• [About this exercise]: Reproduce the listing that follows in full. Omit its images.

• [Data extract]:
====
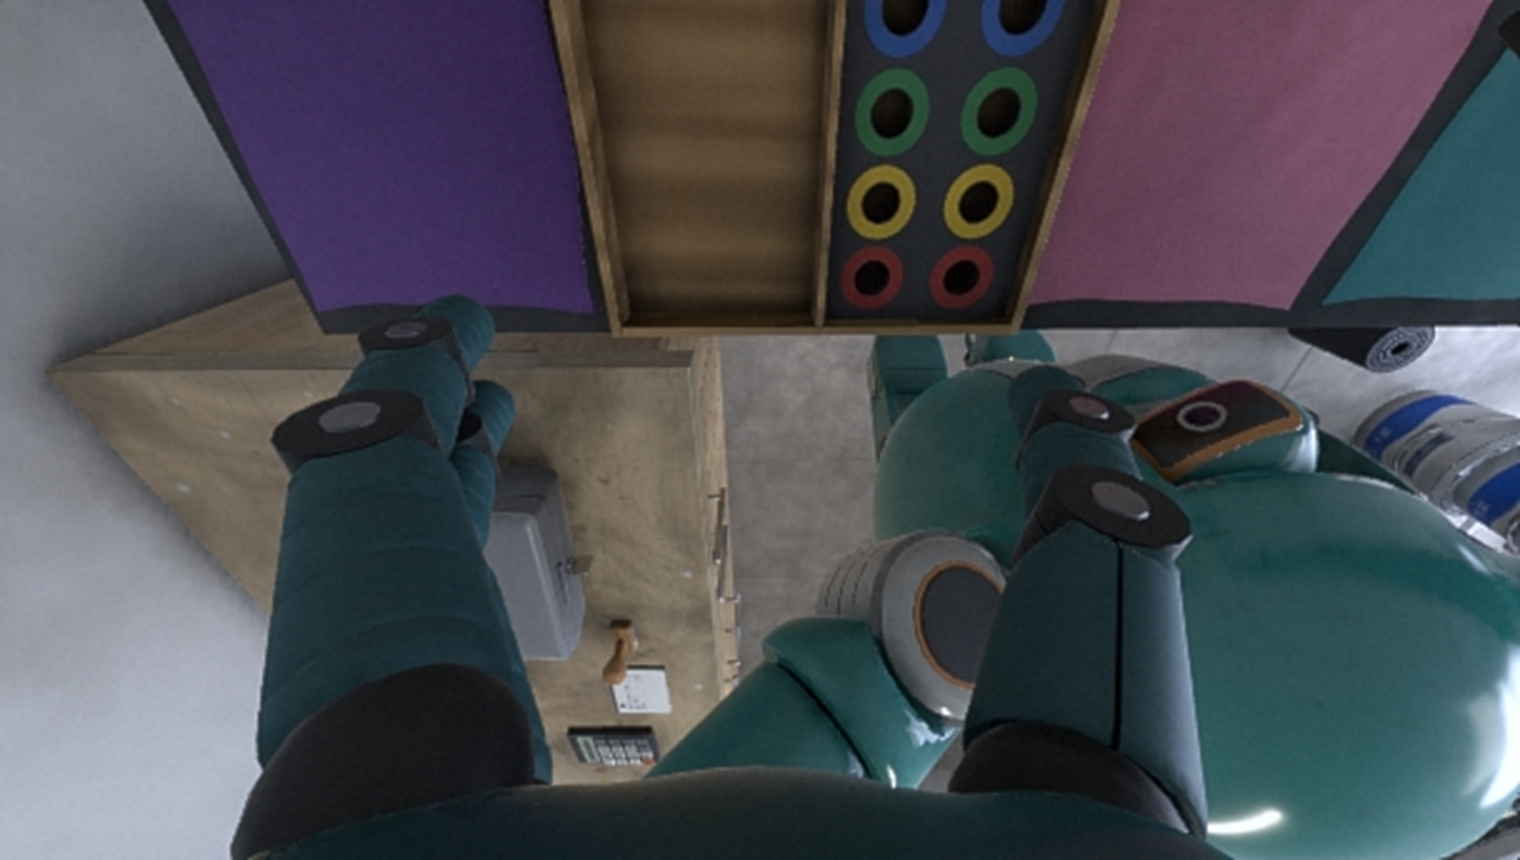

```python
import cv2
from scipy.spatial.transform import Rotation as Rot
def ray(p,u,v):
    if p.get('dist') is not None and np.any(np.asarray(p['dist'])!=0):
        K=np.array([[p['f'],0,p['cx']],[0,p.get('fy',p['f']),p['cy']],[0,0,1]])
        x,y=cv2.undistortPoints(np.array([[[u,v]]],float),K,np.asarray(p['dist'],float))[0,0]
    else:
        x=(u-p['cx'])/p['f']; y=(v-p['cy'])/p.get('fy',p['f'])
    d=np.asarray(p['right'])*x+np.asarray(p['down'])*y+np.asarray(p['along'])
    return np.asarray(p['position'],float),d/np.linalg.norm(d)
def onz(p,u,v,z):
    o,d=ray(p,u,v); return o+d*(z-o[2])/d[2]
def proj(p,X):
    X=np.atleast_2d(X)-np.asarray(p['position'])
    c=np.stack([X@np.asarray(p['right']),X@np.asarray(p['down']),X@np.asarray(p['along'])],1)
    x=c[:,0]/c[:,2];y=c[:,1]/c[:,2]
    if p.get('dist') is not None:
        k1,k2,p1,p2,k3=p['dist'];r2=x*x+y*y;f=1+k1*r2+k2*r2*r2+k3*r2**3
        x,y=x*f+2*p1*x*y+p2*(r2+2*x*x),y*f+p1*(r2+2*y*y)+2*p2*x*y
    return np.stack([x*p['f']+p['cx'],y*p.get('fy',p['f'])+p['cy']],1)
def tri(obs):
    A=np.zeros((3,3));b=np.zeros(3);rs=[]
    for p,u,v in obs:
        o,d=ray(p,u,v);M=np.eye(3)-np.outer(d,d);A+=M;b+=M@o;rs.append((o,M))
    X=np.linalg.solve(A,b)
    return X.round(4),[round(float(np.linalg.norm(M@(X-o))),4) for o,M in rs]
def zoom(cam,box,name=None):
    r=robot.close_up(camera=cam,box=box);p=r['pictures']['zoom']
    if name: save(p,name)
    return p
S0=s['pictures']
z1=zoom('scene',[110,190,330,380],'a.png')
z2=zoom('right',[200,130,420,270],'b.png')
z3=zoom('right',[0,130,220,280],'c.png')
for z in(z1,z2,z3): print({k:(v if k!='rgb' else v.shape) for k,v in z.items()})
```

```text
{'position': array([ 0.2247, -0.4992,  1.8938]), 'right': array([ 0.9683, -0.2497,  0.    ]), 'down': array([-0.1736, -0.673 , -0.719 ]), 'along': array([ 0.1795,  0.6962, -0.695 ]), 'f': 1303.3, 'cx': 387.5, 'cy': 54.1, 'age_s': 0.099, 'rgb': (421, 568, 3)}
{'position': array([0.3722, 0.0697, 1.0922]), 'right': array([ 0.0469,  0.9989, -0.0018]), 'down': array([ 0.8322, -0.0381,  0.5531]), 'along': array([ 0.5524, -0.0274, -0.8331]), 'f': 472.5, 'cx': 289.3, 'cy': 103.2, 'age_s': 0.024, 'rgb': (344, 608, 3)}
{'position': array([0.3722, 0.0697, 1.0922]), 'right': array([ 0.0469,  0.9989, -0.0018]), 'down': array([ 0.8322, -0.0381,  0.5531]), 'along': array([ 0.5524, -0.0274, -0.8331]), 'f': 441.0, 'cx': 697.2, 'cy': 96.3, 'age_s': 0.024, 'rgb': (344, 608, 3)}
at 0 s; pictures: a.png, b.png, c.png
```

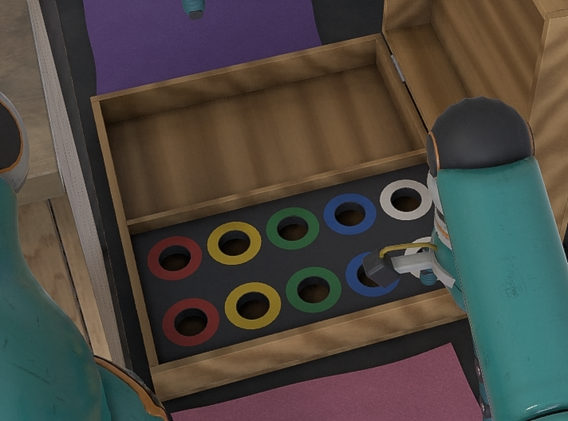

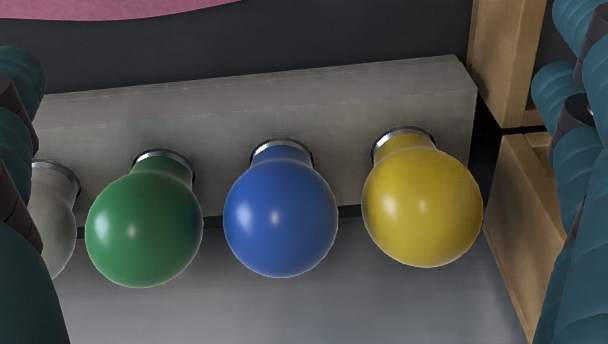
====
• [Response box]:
```python
import cv2
from scipy.spatial.transform import Rotation as Rot
def ray(p,u,v):
    if p.get('dist') is not None and np.any(np.asarray(p['dist'])!=0):
        K=np.array([[p['f'],0,p['cx']],[0,p.get('fy',p['f']),p['cy']],[0,0,1]])
        x,y=cv2.undistortPoints(np.array([[[u,v]]],float),K,np.asarray(p['dist'],float))[0,0]
    else:
        x=(u-p['cx'])/p['f']; y=(v-p['cy'])/p.get('fy',p['f'])
    d=np.asarray(p['right'])*x+np.asarray(p['down'])*y+np.asarray(p['along'])
    return np.asarray(p['position'],float),d/np.linalg.norm(d)
def onz(p,u,v,z):
    o,d=ray(p,u,v); return o+d*(z-o[2])/d[2]
def proj(p,X):
    X=np.atleast_2d(X)-np.asarray(p['position'])
    c=np.stack([X@np.asarray(p['right']),X@np.asarray(p['down']),X@np.asarray(p['along'])],1)
    x=c[:,0]/c[:,2];y=c[:,1]/c[:,2]
    if p.get('dist') is not None:
        k1,k2,p1,p2,k3=p['dist'];r2=x*x+y*y;f=1+k1*r2+k2*r2*r2+k3*r2**3
        x,y=x*f+2*p1*x*y+p2*(r2+2*x*x),y*f+p1*(r2+2*y*y)+2*p2*x*y
    return np.stack([x*p['f']+p['cx'],y*p.get('fy',p['f'])+p['cy']],1)
def tri(obs):
    A=np.zeros((3,3));b=np.zeros(3);rs=[]
    for p,u,v in obs:
        o,d=ray(p,u,v);M=np.eye(3)-np.outer(d,d);A+=M;b+=M@o;rs.append((o,M))
    X=np.linalg.solve(A,b)
    return X.round(4),[round(float(np.linalg.norm(M@(X-o))),4) for o,M in rs]
def zoom(cam,box,name=None):
    r=robot.close_up(camera=cam,box=box);p=r['pictures']['zoom']
    if name: save(p,name)
    return p
S0=s['pictures']
z1=zoom('scene',[110,190,330,380],'a.png')
z2=zoom('right',[200,130,420,270],'b.png')
z3=zoom('right',[0,130,220,280],'c.png')
for z in(z1,z2,z3): print({k:(v if k!='rgb' else v.shape) for k,v in z.items()})
```

```text
{'position': array([ 0.2247, -0.4992,  1.8938]), 'right': array([ 0.9683, -0.2497,  0.    ]), 'down': array([-0.1736, -0.673 , -0.719 ]), 'along': array([ 0.1795,  0.6962, -0.695 ]), 'f': 1303.3, 'cx': 387.5, 'cy': 54.1, 'age_s': 0.099, 'rgb': (421, 568, 3)}
{'position': array([0.3722, 0.0697, 1.0922]), 'right': array([ 0.0469,  0.9989, -0.0018]), 'down': array([ 0.8322, -0.0381,  0.5531]), 'along': array([ 0.5524, -0.0274, -0.8331]), 'f': 472.5, 'cx': 289.3, 'cy': 103.2, 'age_s': 0.024, 'rgb': (344, 608, 3)}
{'position': array([0.3722, 0.0697, 1.0922]), 'right': array([ 0.0469,  0.9989, -0.0018]), 'down': array([ 0.8322, -0.0381,  0.5531]), 'along': array([ 0.5524, -0.0274, -0.8331]), 'f': 441.0, 'cx': 697.2, 'cy': 96.3, 'age_s': 0.024, 'rgb': (344, 608, 3)}
at 0 s; pictures: a.png, b.png, c.png
```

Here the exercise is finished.